吃絕穿盡天津衛

街邊的悠閒恬淡

李錫文

吃絕穿盡天津衛

那一日,廣州作家、原廣州輕工設計院院長李電來津,我領著他逛津城。他突然說道:“你們天津人別看收入不算高,可生活得蠻愜意呀!”我一怔:“此話怎講?”他說:“你看街上三三兩兩的人群,下棋的、打牌的、吹牛聊天的,不是滿悠閒自在的嗎?”

李先生的話算是一語破的。

在天津街頭,人們不時看到這種閒淡無聊的人們:站沒站相,坐沒坐相,叼著菸捲兒,吐唾沫、擤鼻涕,光著膀子,腳底下蹬一雙拖鞋,忽而眉飛色舞,調侃吹牛;忽而無精打采,似睡非睡。發現雞刨狗咬,便湊上前去,探個究竟;碰上有人打打鬧鬧的,也巴不得上前看個熱鬧。

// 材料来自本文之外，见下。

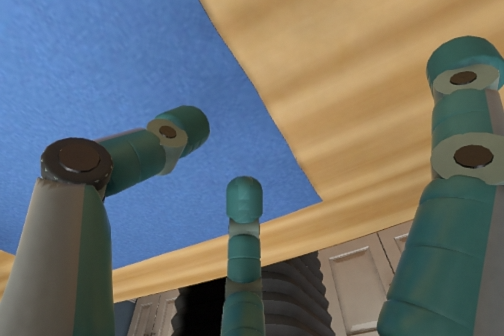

這種“悠閒”的人往往也有個理由:咱一沒學歷,二沒技術,又不會坑人騙人,自己找個樂子,瞎混唄!“瞎混”是一種“解脫”,是一種“樂觀”的生活方式,也不為錯。

天津這“一方寶地”,有著顯著的地域優勢,生活在這裡的人們能夠豐衣足食,文化生活豐富,因而鄉土觀念極強,無論如何都不願離開這塊熱土。“吃絕穿盡天津衛”、“哪兒好不如家好”,不知從何年何月起,一代一代的人們就這樣唸叨著,說給自己、也說給子女們聽。

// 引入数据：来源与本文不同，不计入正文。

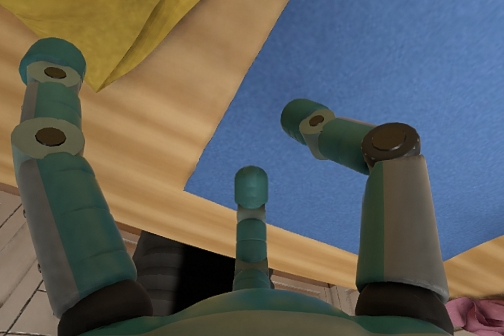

今日一般人的看法:南方人經商更加精明和吃苦耐勞,他們到了一起,喜歡談生意上的話題;而北方人的“官本位”意識比較強,更熱衷於政治,尤其“留心”官場上的事情,人人都能說出幾段國家領導人的“逸聞趣事”,並且越是經濟欠發達的地方這種特徵越明顯。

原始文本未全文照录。